Mechanism of control of Arabidopsis thaliana aspartate kinase-homoserine dehydrogenase by threonine

Abstract

The regulatory domain of the bifunctional threonine-sensitive aspartate kinase homoserine dehydrogenase contains two homologous subdomains defined by a common loop-α helix-loop-β strand-loop-β strand motif. This motif is homologous with that found in the two subdomains of the biosynthetic threonine-deaminase regulatory domain. Comparisons of the primary and secondary structures of the two enzymes allowed us to predict the location and identity of the amino acid residues potentially involved in two threonine-binding sites of Arabidopsis thaliana aspartate kinase-homoserine dehydrogenase. These amino acids were then mutated and activity measurements were carried out to test this hypothesis.

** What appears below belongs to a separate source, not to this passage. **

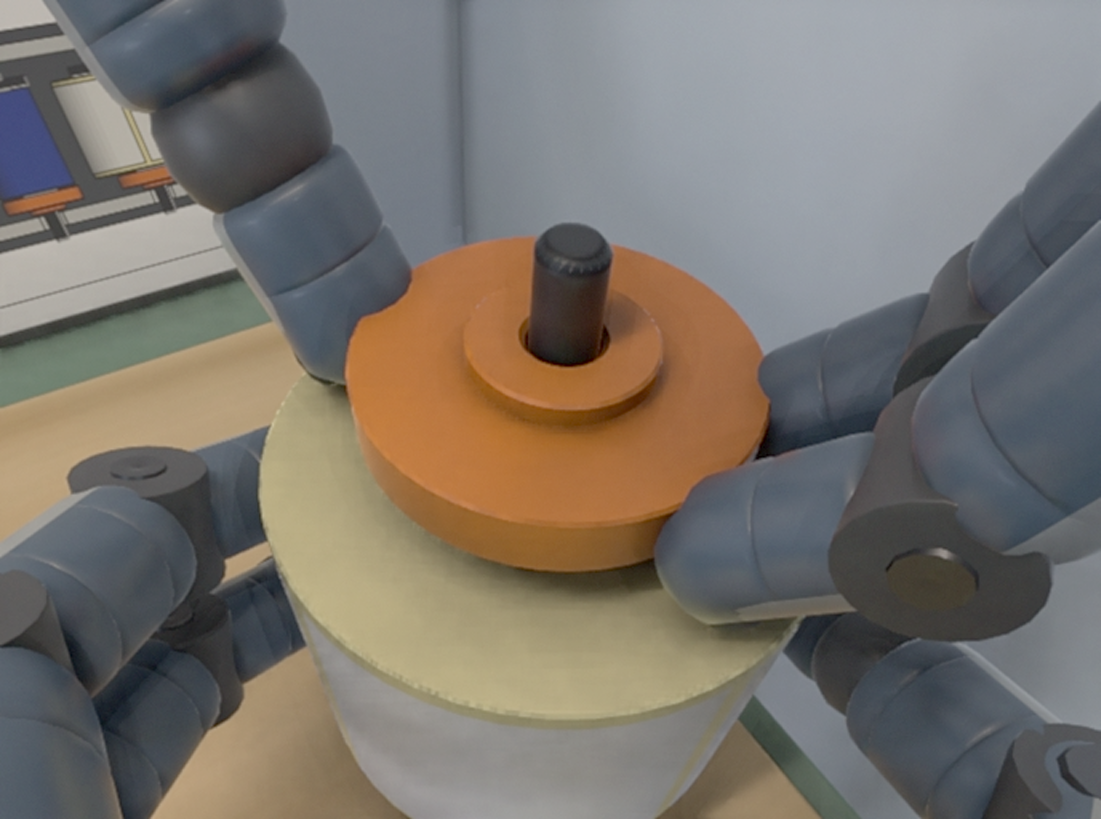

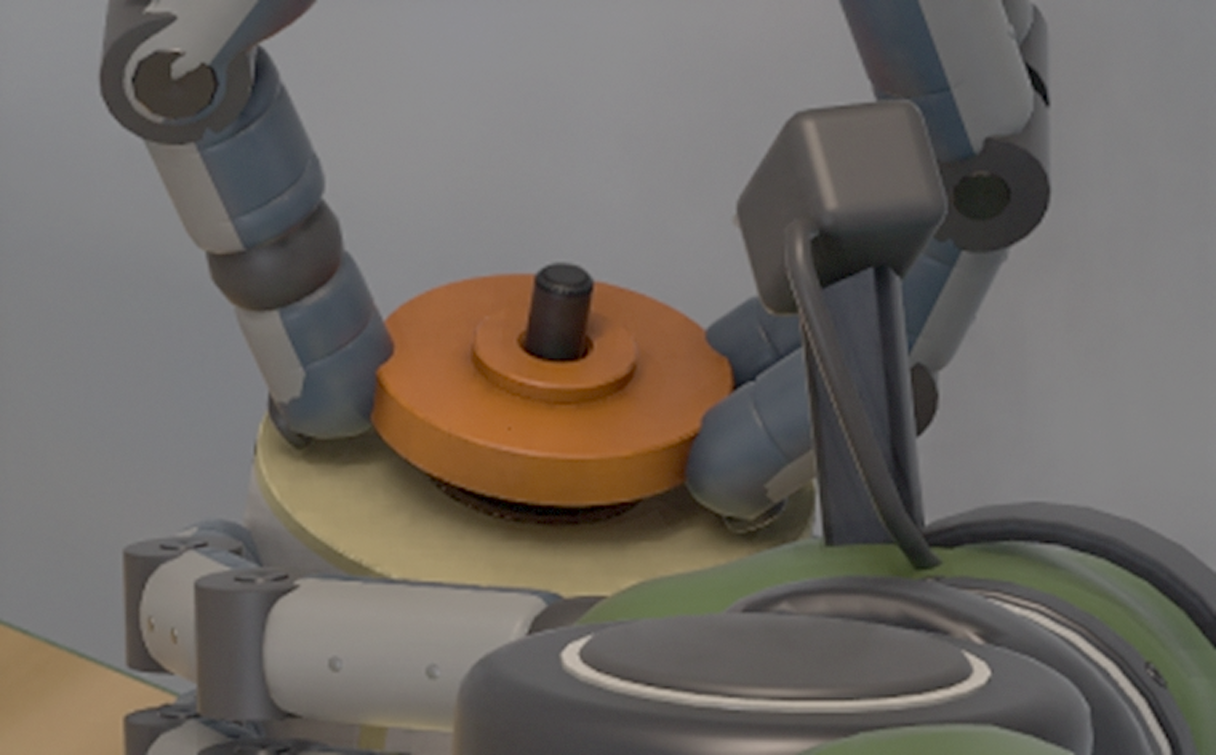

Steady-state kinetic experiments on the wildtype and mutant enzymes demonstrated that each regulatory domain of the monomers of aspartate kinase-homoserine dehydrogenase possesses two nonequivalent threonine-binding sites constituted in part by Gln443 and Gln524. Our results also demonstrated that threonine interaction with Gln443 leads to inhibition of aspartate kinase activity and facilitates the binding of a second threonine on Gln524. Interaction of this second threonine with Gln524 leads to inhibition of homoserine dehydrogenase activity.